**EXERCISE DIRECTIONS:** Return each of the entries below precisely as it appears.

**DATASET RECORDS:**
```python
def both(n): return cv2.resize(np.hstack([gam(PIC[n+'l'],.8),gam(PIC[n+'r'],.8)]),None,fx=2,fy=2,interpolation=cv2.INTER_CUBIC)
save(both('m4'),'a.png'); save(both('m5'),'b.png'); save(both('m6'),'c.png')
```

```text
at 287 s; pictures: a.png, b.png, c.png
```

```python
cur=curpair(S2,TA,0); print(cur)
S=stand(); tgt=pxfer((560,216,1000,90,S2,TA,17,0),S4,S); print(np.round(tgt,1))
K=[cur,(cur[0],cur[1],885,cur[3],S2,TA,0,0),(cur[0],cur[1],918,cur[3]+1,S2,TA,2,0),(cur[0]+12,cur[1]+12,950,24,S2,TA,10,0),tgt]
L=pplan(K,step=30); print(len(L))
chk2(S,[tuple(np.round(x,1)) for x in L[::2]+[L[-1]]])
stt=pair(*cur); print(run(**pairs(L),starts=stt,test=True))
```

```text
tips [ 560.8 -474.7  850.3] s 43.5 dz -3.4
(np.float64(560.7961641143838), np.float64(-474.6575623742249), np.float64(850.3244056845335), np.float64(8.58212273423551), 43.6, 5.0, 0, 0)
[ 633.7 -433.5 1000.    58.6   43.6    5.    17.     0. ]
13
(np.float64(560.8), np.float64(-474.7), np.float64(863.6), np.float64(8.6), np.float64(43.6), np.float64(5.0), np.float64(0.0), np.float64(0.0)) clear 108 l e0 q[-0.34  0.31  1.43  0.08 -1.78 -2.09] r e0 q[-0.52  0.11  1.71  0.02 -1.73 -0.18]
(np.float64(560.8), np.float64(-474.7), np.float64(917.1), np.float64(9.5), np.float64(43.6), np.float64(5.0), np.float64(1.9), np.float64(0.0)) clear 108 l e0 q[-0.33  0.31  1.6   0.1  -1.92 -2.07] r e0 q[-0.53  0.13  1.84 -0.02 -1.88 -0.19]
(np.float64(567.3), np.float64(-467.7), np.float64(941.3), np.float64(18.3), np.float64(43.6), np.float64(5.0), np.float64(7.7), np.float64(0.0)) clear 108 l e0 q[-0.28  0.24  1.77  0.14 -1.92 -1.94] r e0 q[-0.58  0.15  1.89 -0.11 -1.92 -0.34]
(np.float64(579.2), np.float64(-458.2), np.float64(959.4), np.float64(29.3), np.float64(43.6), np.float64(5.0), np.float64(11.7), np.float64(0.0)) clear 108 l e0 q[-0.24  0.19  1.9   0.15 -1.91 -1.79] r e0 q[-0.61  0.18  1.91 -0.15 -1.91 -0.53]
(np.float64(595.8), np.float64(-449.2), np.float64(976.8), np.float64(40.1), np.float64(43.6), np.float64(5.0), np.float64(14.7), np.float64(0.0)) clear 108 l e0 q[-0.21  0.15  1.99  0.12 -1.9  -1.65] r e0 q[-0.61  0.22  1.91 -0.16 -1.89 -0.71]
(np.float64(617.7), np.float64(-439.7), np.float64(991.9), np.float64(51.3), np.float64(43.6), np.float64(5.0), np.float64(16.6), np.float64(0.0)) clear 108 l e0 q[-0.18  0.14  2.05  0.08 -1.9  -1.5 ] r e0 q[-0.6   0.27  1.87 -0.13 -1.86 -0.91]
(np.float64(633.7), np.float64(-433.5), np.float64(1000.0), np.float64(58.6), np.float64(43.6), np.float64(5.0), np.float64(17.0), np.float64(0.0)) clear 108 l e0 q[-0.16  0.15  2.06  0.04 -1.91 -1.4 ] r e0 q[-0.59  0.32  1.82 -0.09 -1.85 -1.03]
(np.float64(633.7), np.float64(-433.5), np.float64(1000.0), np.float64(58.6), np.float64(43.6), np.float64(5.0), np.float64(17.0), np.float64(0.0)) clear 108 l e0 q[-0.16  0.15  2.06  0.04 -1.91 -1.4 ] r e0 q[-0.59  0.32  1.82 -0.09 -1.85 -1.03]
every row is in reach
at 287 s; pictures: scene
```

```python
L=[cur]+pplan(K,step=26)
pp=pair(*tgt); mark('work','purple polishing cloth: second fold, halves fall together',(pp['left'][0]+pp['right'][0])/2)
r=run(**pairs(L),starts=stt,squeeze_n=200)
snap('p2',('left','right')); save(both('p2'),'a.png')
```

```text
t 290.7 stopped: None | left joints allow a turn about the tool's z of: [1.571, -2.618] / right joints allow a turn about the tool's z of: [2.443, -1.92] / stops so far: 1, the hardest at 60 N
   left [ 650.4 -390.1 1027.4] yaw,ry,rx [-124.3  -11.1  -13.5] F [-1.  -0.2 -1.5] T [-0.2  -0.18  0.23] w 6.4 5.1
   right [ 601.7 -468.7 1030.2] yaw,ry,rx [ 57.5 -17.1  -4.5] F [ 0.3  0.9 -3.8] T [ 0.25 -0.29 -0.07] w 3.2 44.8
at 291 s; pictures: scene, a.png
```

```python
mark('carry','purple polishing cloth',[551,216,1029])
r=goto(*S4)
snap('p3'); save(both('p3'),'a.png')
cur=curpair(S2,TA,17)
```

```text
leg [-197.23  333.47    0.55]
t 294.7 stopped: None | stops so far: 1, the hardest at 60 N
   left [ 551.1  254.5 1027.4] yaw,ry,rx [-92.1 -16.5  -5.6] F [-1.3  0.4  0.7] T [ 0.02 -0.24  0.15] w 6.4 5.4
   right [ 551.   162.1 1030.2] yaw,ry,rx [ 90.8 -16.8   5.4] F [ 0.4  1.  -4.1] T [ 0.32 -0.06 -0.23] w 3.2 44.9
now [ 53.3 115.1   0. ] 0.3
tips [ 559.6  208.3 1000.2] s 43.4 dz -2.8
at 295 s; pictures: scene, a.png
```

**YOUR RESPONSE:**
```python
def both(n): return cv2.resize(np.hstack([gam(PIC[n+'l'],.8),gam(PIC[n+'r'],.8)]),None,fx=2,fy=2,interpolation=cv2.INTER_CUBIC)
save(both('m4'),'a.png'); save(both('m5'),'b.png'); save(both('m6'),'c.png')
```

```text
at 287 s; pictures: a.png, b.png, c.png
```

```python
cur=curpair(S2,TA,0); print(cur)
S=stand(); tgt=pxfer((560,216,1000,90,S2,TA,17,0),S4,S); print(np.round(tgt,1))
K=[cur,(cur[0],cur[1],885,cur[3],S2,TA,0,0),(cur[0],cur[1],918,cur[3]+1,S2,TA,2,0),(cur[0]+12,cur[1]+12,950,24,S2,TA,10,0),tgt]
L=pplan(K,step=30); print(len(L))
chk2(S,[tuple(np.round(x,1)) for x in L[::2]+[L[-1]]])
stt=pair(*cur); print(run(**pairs(L),starts=stt,test=True))
```

```text
tips [ 560.8 -474.7  850.3] s 43.5 dz -3.4
(np.float64(560.7961641143838), np.float64(-474.6575623742249), np.float64(850.3244056845335), np.float64(8.58212273423551), 43.6, 5.0, 0, 0)
[ 633.7 -433.5 1000.    58.6   43.6    5.    17.     0. ]
13
(np.float64(560.8), np.float64(-474.7), np.float64(863.6), np.float64(8.6), np.float64(43.6), np.float64(5.0), np.float64(0.0), np.float64(0.0)) clear 108 l e0 q[-0.34  0.31  1.43  0.08 -1.78 -2.09] r e0 q[-0.52  0.11  1.71  0.02 -1.73 -0.18]
(np.float64(560.8), np.float64(-474.7), np.float64(917.1), np.float64(9.5), np.float64(43.6), np.float64(5.0), np.float64(1.9), np.float64(0.0)) clear 108 l e0 q[-0.33  0.31  1.6   0.1  -1.92 -2.07] r e0 q[-0.53  0.13  1.84 -0.02 -1.88 -0.19]
(np.float64(567.3), np.float64(-467.7), np.float64(941.3), np.float64(18.3), np.float64(43.6), np.float64(5.0), np.float64(7.7), np.float64(0.0)) clear 108 l e0 q[-0.28  0.24  1.77  0.14 -1.92 -1.94] r e0 q[-0.58  0.15  1.89 -0.11 -1.92 -0.34]
(np.float64(579.2), np.float64(-458.2), np.float64(959.4), np.float64(29.3), np.float64(43.6), np.float64(5.0), np.float64(11.7), np.float64(0.0)) clear 108 l e0 q[-0.24  0.19  1.9   0.15 -1.91 -1.79] r e0 q[-0.61  0.18  1.91 -0.15 -1.91 -0.53]
(np.float64(595.8), np.float64(-449.2), np.float64(976.8), np.float64(40.1), np.float64(43.6), np.float64(5.0), np.float64(14.7), np.float64(0.0)) clear 108 l e0 q[-0.21  0.15  1.99  0.12 -1.9  -1.65] r e0 q[-0.61  0.22  1.91 -0.16 -1.89 -0.71]
(np.float64(617.7), np.float64(-439.7), np.float64(991.9), np.float64(51.3), np.float64(43.6), np.float64(5.0), np.float64(16.6), np.float64(0.0)) clear 108 l e0 q[-0.18  0.14  2.05  0.08 -1.9  -1.5 ] r e0 q[-0.6   0.27  1.87 -0.13 -1.86 -0.91]
(np.float64(633.7), np.float64(-433.5), np.float64(1000.0), np.float64(58.6), np.float64(43.6), np.float64(5.0), np.float64(17.0), np.float64(0.0)) clear 108 l e0 q[-0.16  0.15  2.06  0.04 -1.91 -1.4 ] r e0 q[-0.59  0.32  1.82 -0.09 -1.85 -1.03]
(np.float64(633.7), np.float64(-433.5), np.float64(1000.0), np.float64(58.6), np.float64(43.6), np.float64(5.0), np.float64(17.0), np.float64(0.0)) clear 108 l e0 q[-0.16  0.15  2.06  0.04 -1.91 -1.4 ] r e0 q[-0.59  0.32  1.82 -0.09 -1.85 -1.03]
every row is in reach
at 287 s; pictures: scene
```

```python
L=[cur]+pplan(K,step=26)
pp=pair(*tgt); mark('work','purple polishing cloth: second fold, halves fall together',(pp['left'][0]+pp['right'][0])/2)
r=run(**pairs(L),starts=stt,squeeze_n=200)
snap('p2',('left','right')); save(both('p2'),'a.png')
```

```text
t 290.7 stopped: None | left joints allow a turn about the tool's z of: [1.571, -2.618] / right joints allow a turn about the tool's z of: [2.443, -1.92] / stops so far: 1, the hardest at 60 N
   left [ 650.4 -390.1 1027.4] yaw,ry,rx [-124.3  -11.1  -13.5] F [-1.  -0.2 -1.5] T [-0.2  -0.18  0.23] w 6.4 5.1
   right [ 601.7 -468.7 1030.2] yaw,ry,rx [ 57.5 -17.1  -4.5] F [ 0.3  0.9 -3.8] T [ 0.25 -0.29 -0.07] w 3.2 44.8
at 291 s; pictures: scene, a.png
```

```python
mark('carry','purple polishing cloth',[551,216,1029])
r=goto(*S4)
snap('p3'); save(both('p3'),'a.png')
cur=curpair(S2,TA,17)
```

```text
leg [-197.23  333.47    0.55]
t 294.7 stopped: None | stops so far: 1, the hardest at 60 N
   left [ 551.1  254.5 1027.4] yaw,ry,rx [-92.1 -16.5  -5.6] F [-1.3  0.4  0.7] T [ 0.02 -0.24  0.15] w 6.4 5.4
   right [ 551.   162.1 1030.2] yaw,ry,rx [ 90.8 -16.8   5.4] F [ 0.4  1.  -4.1] T [ 0.32 -0.06 -0.23] w 3.2 44.9
now [ 53.3 115.1   0. ] 0.3
tips [ 559.6  208.3 1000.2] s 43.4 dz -2.8
at 295 s; pictures: scene, a.png
```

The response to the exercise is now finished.